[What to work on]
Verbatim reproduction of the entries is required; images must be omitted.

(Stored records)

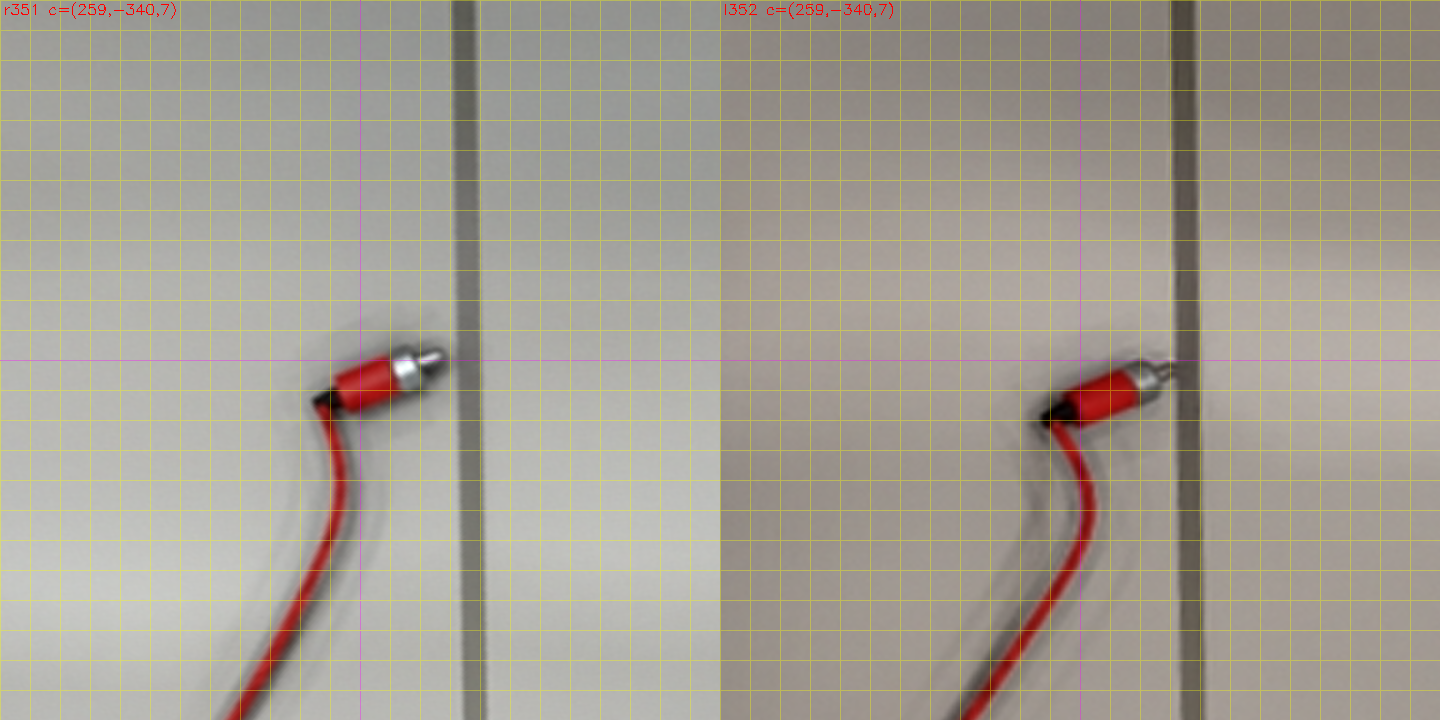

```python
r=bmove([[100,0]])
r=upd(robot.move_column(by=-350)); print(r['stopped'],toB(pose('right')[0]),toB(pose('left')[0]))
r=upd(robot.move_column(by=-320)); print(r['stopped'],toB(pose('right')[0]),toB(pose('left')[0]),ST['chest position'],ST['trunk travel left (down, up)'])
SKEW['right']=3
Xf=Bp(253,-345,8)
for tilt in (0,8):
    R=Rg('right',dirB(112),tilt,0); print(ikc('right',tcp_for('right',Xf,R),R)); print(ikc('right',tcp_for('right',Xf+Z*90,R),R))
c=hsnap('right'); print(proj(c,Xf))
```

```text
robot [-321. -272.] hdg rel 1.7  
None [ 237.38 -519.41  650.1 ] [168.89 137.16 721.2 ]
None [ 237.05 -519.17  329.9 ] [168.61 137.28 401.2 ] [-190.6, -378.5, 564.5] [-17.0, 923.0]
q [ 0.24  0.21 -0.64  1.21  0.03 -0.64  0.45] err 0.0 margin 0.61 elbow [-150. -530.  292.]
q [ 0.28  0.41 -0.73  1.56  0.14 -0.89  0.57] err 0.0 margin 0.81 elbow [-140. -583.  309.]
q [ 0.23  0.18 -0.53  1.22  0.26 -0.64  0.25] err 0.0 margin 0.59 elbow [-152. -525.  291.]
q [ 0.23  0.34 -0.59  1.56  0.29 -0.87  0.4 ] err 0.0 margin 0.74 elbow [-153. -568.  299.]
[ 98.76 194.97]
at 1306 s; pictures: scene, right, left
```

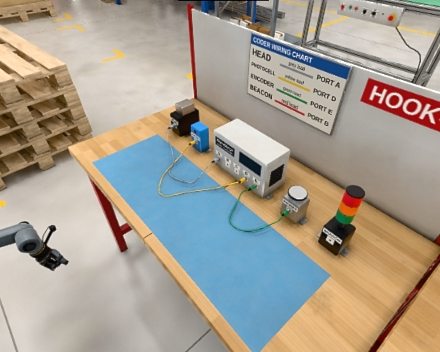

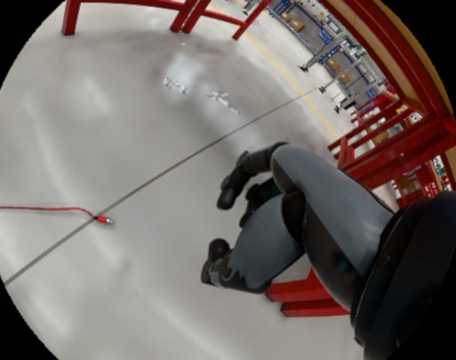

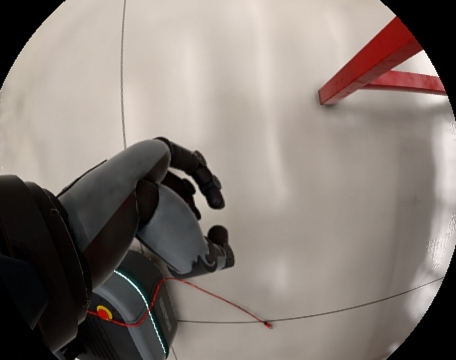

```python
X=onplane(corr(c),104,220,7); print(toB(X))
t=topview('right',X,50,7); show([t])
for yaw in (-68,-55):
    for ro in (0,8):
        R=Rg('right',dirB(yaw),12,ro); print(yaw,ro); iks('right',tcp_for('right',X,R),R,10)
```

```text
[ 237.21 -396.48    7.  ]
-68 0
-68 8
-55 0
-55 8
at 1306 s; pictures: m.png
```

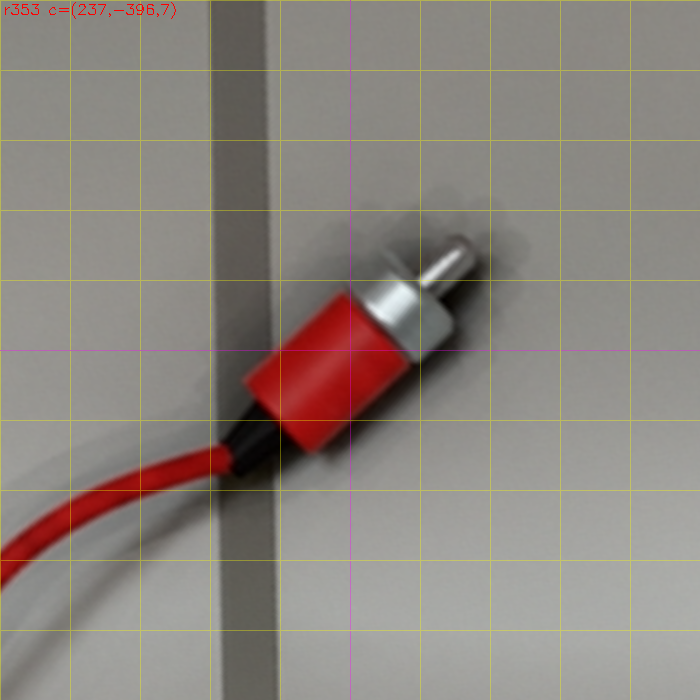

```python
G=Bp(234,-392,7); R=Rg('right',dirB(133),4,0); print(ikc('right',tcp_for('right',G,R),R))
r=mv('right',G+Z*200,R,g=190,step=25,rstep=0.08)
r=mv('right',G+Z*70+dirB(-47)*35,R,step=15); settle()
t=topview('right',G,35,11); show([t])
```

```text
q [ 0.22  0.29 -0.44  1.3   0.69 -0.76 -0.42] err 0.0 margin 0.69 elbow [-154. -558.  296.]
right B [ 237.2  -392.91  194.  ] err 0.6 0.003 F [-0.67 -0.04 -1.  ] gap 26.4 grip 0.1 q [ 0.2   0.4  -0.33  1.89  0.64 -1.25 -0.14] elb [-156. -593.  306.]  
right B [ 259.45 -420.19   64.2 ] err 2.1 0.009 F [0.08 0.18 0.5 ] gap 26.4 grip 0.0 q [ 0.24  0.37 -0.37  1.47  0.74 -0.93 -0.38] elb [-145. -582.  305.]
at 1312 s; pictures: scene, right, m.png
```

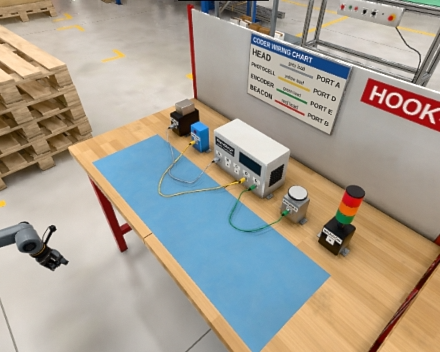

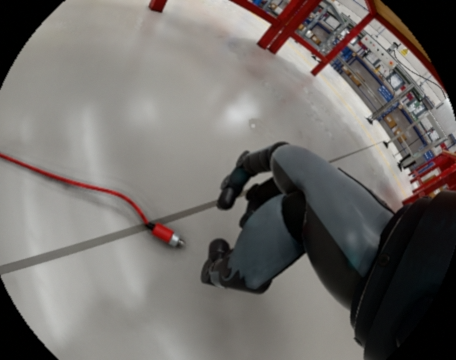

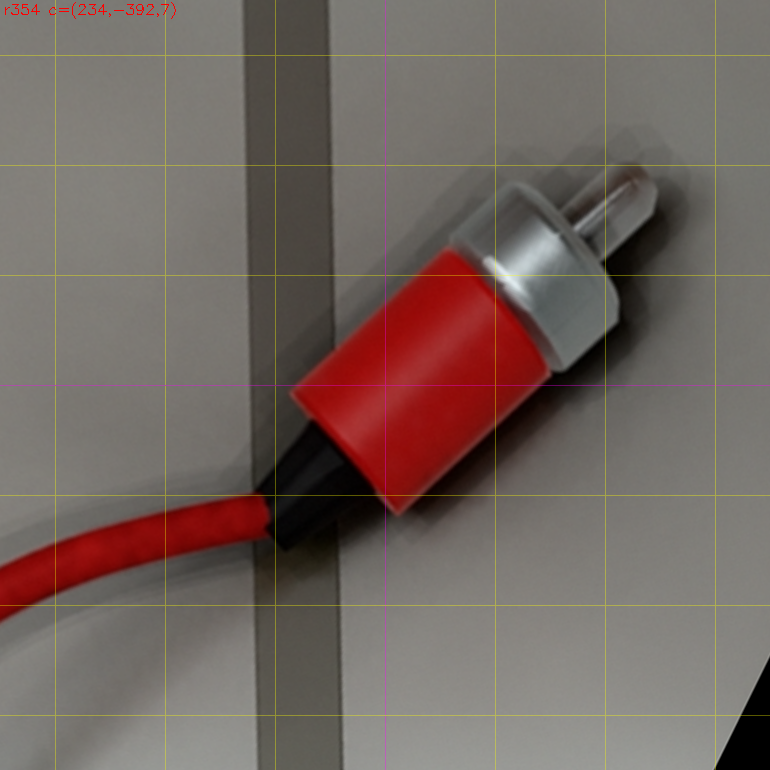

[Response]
```python
r=bmove([[100,0]])
r=upd(robot.move_column(by=-350)); print(r['stopped'],toB(pose('right')[0]),toB(pose('left')[0]))
r=upd(robot.move_column(by=-320)); print(r['stopped'],toB(pose('right')[0]),toB(pose('left')[0]),ST['chest position'],ST['trunk travel left (down, up)'])
SKEW['right']=3
Xf=Bp(253,-345,8)
for tilt in (0,8):
    R=Rg('right',dirB(112),tilt,0); print(ikc('right',tcp_for('right',Xf,R),R)); print(ikc('right',tcp_for('right',Xf+Z*90,R),R))
c=hsnap('right'); print(proj(c,Xf))
```

```text
robot [-321. -272.] hdg rel 1.7  
None [ 237.38 -519.41  650.1 ] [168.89 137.16 721.2 ]
None [ 237.05 -519.17  329.9 ] [168.61 137.28 401.2 ] [-190.6, -378.5, 564.5] [-17.0, 923.0]
q [ 0.24  0.21 -0.64  1.21  0.03 -0.64  0.45] err 0.0 margin 0.61 elbow [-150. -530.  292.]
q [ 0.28  0.41 -0.73  1.56  0.14 -0.89  0.57] err 0.0 margin 0.81 elbow [-140. -583.  309.]
q [ 0.23  0.18 -0.53  1.22  0.26 -0.64  0.25] err 0.0 margin 0.59 elbow [-152. -525.  291.]
q [ 0.23  0.34 -0.59  1.56  0.29 -0.87  0.4 ] err 0.0 margin 0.74 elbow [-153. -568.  299.]
[ 98.76 194.97]
at 1306 s; pictures: scene, right, left
```




```python
X=onplane(corr(c),104,220,7); print(toB(X))
t=topview('right',X,50,7); show([t])
for yaw in (-68,-55):
    for ro in (0,8):
        R=Rg('right',dirB(yaw),12,ro); print(yaw,ro); iks('right',tcp_for('right',X,R),R,10)
```

```text
[ 237.21 -396.48    7.  ]
-68 0
-68 8
-55 0
-55 8
at 1306 s; pictures: m.png
```


```python
G=Bp(234,-392,7); R=Rg('right',dirB(133),4,0); print(ikc('right',tcp_for('right',G,R),R))
r=mv('right',G+Z*200,R,g=190,step=25,rstep=0.08)
r=mv('right',G+Z*70+dirB(-47)*35,R,step=15); settle()
t=topview('right',G,35,11); show([t])
```

```text
q [ 0.22  0.29 -0.44  1.3   0.69 -0.76 -0.42] err 0.0 margin 0.69 elbow [-154. -558.  296.]
right B [ 237.2  -392.91  194.  ] err 0.6 0.003 F [-0.67 -0.04 -1.  ] gap 26.4 grip 0.1 q [ 0.2   0.4  -0.33  1.89  0.64 -1.25 -0.14] elb [-156. -593.  306.]  
right B [ 259.45 -420.19   64.2 ] err 2.1 0.009 F [0.08 0.18 0.5 ] gap 26.4 grip 0.0 q [ 0.24  0.37 -0.37  1.47  0.74 -0.93 -0.38] elb [-145. -582.  305.]
at 1312 s; pictures: scene, right, m.png
```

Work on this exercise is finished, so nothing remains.